Suasana pertemuan berlangsung akrab dan penuh keakraban. Dalam kesempatan tersebut, Bupati Takalar dan Mr. Todd Dias membahas sejumlah rencana kerja sama yang diharapkan dapat mendorong pertumbuhan ekonomi daerah dengan memanfaatkan potensi yang dimiliki Kabupaten Takalar.
Salah satu fokus utama adalah pengembangan riset dan pengolahan rumput laut. Sebagai salah satu daerah penghasil rumput laut terbesar di Indonesia, Takalar berpotensi dikembangkan menjadi pusat inovasi komoditas ini. Dukungan keilmuan dan teknologi dari Australia diharapkan dapat meningkatkan kualitas hasil panen serta kesejahteraan para petani lokal.

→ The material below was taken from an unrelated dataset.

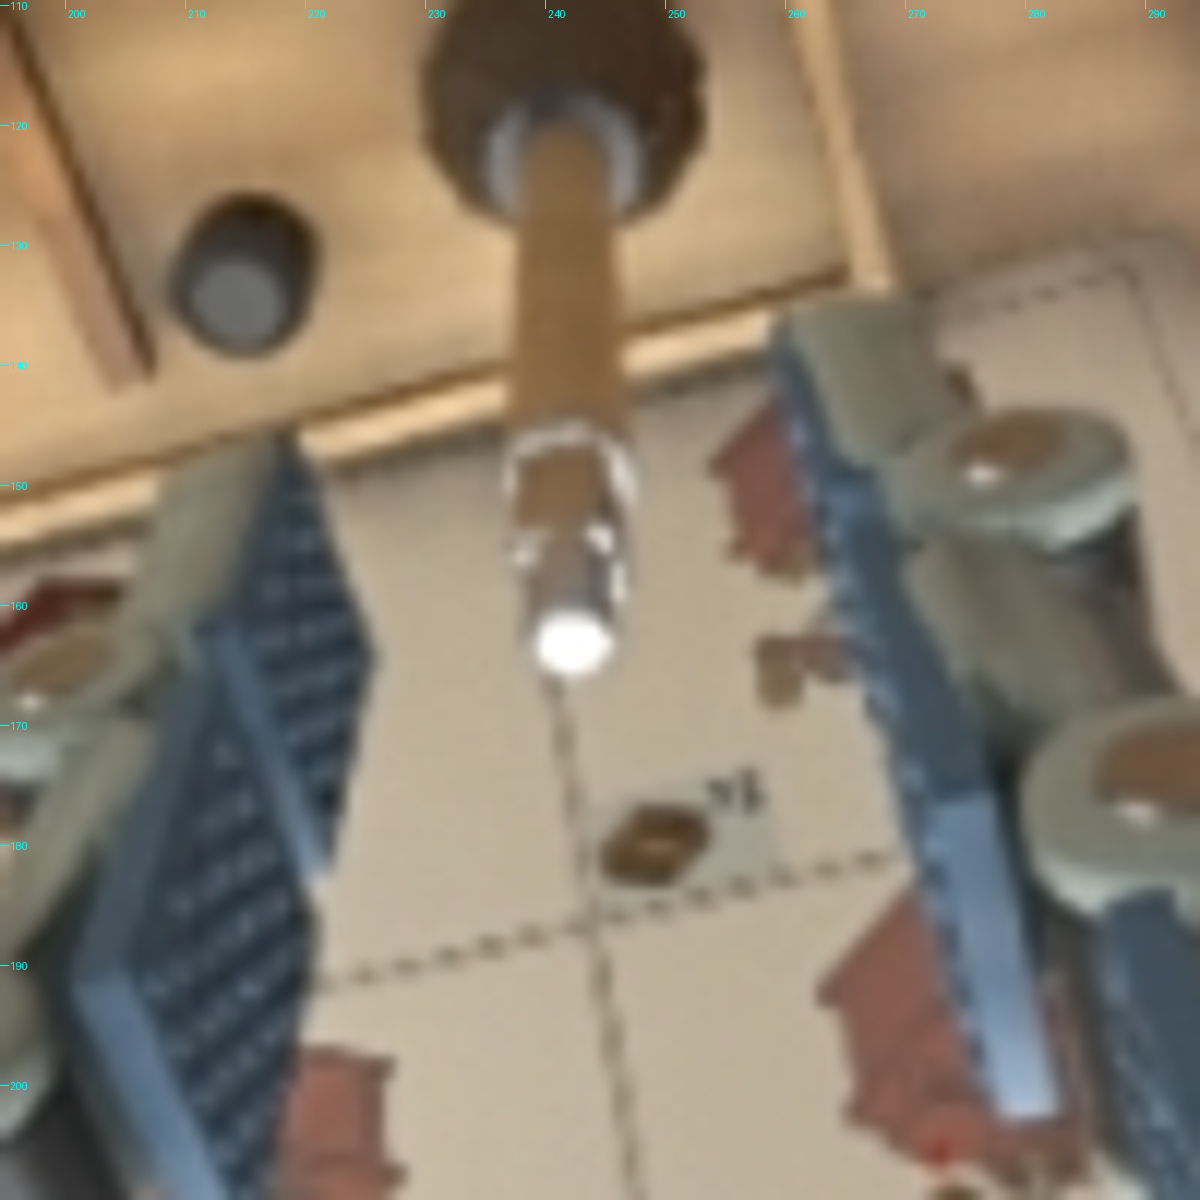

Selain itu, sektor ketahanan pangan juga menjadi perhatian bersama. Kedua pihak menjajaki kerja sama dalam pengembangan usaha peternakan sapi, meliputi penerapan cara beternak yang lebih modern, pengelolaan pakan yang efisien, hingga perbaikan kualitas genetik ternak mengacu pada standar yang diterapkan di Australia.

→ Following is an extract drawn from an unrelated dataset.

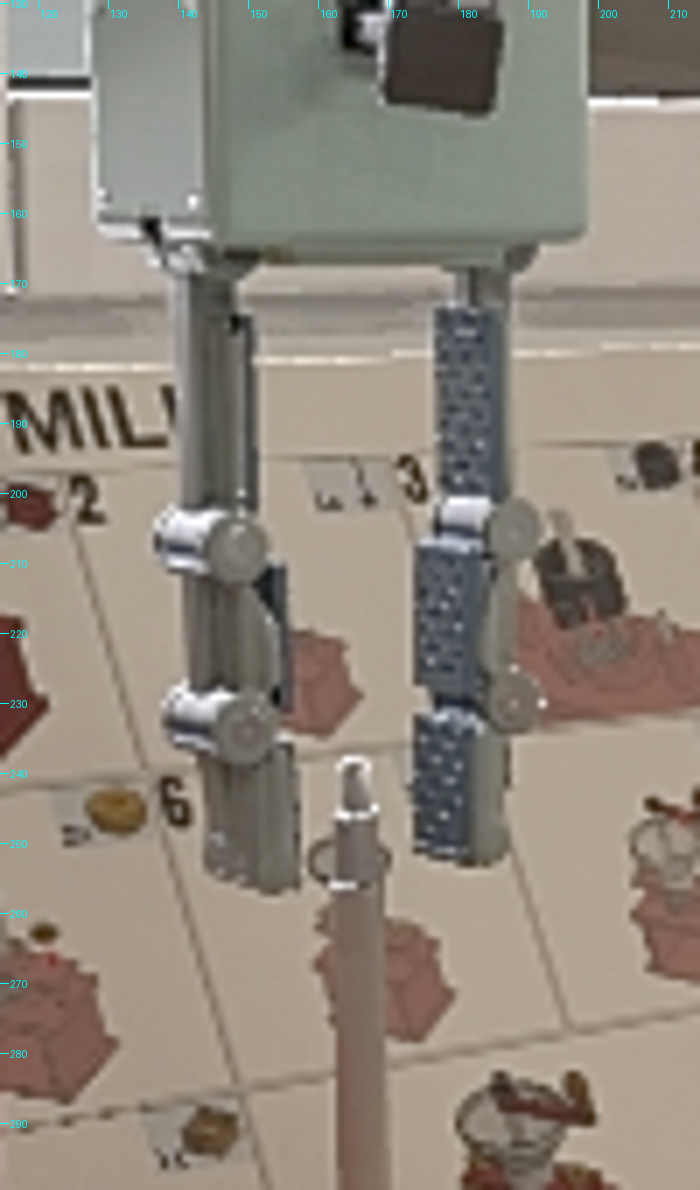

Kerja sama juga direncanakan meluas ke sektor teknologi informasi. Dalam pertemuan tersebut dibahas rencana pembangunan pusat data (Data Center) di Takalar. Posisi geografis daerah ini dinilai sangat mendukung untuk mengembangkan infrastruktur digital yang dapat menunjang kemajuan teknologi di kawasan Sulawesi Selatan.

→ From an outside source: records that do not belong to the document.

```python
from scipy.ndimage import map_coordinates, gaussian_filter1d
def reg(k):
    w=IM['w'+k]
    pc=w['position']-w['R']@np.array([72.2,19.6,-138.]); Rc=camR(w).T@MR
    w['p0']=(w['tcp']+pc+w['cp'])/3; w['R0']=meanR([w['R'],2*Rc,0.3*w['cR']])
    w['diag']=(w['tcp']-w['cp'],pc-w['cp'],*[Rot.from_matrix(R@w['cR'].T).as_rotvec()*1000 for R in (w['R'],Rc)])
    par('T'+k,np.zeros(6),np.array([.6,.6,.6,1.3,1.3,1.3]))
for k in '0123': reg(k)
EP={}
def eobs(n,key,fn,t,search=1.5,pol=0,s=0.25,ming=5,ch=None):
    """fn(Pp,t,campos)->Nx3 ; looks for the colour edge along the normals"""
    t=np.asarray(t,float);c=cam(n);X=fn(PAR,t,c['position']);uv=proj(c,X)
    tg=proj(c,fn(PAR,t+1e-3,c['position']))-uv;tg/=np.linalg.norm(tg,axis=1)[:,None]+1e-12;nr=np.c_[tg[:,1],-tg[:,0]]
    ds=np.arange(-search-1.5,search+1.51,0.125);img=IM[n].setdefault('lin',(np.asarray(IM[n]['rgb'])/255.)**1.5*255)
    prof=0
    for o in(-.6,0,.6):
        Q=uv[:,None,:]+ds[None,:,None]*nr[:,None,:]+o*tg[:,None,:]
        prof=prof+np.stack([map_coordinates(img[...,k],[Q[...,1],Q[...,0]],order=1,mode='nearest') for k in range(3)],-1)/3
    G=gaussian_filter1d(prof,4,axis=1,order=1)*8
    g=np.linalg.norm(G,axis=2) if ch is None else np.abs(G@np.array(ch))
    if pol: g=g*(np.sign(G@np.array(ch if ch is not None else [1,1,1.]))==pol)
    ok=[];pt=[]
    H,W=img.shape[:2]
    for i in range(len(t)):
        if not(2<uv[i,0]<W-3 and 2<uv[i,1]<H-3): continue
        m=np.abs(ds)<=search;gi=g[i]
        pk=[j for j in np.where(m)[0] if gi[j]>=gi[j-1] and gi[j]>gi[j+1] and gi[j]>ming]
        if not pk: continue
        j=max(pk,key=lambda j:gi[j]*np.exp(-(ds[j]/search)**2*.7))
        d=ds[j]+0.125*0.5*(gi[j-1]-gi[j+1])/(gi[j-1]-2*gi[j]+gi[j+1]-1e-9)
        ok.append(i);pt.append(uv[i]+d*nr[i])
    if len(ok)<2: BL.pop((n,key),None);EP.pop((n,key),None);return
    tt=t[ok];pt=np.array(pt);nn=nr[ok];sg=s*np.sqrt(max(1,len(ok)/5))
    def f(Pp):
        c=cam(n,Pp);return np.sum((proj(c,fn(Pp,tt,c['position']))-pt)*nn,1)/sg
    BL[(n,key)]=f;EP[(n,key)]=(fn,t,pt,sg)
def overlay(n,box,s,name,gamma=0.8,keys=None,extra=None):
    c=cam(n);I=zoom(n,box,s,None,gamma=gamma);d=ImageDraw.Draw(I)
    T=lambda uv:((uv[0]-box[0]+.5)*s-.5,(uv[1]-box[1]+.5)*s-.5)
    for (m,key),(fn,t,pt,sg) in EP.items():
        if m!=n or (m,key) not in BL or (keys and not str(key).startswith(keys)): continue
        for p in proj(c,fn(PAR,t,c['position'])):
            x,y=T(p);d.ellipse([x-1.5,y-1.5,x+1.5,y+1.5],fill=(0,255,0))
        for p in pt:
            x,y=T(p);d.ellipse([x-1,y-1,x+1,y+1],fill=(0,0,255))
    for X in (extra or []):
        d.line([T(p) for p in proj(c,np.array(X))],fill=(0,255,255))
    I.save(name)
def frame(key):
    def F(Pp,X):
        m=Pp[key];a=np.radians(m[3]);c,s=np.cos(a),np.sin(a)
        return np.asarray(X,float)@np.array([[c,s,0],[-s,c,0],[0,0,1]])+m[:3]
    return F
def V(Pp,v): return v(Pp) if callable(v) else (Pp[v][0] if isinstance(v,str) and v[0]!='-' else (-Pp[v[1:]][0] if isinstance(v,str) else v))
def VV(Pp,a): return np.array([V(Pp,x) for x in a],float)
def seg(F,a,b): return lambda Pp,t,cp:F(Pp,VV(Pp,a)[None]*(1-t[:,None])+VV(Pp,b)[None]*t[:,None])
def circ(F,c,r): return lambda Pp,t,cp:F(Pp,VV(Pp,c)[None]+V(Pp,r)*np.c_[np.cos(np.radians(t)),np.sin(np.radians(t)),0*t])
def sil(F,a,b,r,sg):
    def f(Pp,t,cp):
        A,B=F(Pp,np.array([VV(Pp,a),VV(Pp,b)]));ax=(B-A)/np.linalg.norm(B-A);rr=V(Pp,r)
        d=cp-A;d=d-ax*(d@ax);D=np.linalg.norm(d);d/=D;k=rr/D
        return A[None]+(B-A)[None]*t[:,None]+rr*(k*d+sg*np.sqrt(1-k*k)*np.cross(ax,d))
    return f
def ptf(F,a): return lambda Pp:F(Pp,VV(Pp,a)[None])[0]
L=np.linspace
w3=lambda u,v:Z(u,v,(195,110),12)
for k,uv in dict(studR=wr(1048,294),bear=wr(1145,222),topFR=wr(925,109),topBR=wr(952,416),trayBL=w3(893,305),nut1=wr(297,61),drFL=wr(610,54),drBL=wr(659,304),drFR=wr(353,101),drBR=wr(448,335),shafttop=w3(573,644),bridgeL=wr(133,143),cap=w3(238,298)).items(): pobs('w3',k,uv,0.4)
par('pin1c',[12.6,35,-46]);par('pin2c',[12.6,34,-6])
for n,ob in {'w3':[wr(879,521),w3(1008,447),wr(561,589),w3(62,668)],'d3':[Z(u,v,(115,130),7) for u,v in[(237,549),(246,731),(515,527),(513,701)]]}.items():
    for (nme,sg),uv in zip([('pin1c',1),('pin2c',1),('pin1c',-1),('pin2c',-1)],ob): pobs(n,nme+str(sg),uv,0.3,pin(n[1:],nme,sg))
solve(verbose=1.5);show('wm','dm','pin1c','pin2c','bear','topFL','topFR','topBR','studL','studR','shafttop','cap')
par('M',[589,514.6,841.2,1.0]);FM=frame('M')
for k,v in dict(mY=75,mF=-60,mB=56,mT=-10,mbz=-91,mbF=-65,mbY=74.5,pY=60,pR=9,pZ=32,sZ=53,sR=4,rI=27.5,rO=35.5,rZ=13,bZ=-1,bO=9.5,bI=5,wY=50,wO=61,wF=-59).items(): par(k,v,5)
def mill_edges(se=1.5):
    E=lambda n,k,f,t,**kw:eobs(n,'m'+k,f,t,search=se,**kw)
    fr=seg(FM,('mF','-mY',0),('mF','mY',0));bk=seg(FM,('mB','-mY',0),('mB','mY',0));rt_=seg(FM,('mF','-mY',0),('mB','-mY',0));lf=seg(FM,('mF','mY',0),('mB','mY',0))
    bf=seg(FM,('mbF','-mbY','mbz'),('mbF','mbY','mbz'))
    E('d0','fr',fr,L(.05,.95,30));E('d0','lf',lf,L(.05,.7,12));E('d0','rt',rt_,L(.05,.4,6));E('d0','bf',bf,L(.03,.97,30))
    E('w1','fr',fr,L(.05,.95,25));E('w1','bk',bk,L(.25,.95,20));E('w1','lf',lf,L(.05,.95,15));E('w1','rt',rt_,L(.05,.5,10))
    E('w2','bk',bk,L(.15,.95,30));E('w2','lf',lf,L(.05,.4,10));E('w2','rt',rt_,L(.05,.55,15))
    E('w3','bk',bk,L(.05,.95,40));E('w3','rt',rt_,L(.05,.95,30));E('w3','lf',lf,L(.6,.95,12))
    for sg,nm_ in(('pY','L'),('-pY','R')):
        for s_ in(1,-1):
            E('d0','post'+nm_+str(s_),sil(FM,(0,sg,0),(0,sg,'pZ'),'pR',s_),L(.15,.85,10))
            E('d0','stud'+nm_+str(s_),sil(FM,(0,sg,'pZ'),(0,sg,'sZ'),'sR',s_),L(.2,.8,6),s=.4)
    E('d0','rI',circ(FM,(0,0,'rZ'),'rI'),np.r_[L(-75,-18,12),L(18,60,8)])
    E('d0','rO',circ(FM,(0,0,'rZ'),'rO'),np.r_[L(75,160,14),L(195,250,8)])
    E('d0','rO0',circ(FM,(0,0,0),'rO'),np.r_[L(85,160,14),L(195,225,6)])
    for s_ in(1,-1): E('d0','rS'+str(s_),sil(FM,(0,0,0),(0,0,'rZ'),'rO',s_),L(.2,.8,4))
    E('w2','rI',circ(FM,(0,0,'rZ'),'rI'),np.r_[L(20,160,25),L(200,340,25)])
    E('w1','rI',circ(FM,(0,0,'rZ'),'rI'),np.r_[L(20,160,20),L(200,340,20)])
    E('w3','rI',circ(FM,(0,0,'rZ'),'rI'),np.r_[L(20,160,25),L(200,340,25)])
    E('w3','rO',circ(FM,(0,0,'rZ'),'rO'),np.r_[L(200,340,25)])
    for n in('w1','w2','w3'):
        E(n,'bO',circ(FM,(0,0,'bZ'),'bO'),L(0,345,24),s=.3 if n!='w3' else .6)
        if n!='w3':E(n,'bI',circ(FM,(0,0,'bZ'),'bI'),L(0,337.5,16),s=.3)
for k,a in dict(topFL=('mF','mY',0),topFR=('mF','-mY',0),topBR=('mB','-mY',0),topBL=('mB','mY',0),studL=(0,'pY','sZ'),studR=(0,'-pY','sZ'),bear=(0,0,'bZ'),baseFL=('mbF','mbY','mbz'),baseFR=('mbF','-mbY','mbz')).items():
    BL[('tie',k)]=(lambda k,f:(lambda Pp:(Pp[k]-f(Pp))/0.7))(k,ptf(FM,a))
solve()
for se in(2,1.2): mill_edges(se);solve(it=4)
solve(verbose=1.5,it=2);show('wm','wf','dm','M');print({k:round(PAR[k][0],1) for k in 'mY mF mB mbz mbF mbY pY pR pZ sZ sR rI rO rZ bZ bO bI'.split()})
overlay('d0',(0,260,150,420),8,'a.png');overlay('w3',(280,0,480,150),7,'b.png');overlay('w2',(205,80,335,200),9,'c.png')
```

Hubungan Sejarah Ratusan Tahun
Di sela pembahasan rencana kerja sama masa depan, Bupati Takalar juga mengenang jejak sejarah yang telah menghubungkan kedua wilayah sejak berabad-abad silam. Diceritakan bahwa jauh sebelum batas negara ditetapkan seperti sekarang, para nelayan dari Takalar dan sekitarnya telah berlayar jauh menggunakan perahu pinisi hingga ke wilayah Arnhem Land, Australia bagian utara, untuk mencari teripang.
Kegiatan perdagangan tradisional ini telah berlangsung sejak abad ke-18 dan melahirkan interaksi budaya yang damai serta saling menghormati dengan masyarakat adat Aborigin setempat.
Mr. Todd Dias menyambut baik seluruh usulan kerja sama yang disampaikan. Ia menegaskan bahwa ikatan sejarah yang telah terjalin selama ratusan tahun ini menjadi dasar yang kokoh untuk membangun kemitraan masa depan yang saling menguntungkan bagi kedua belah pihak.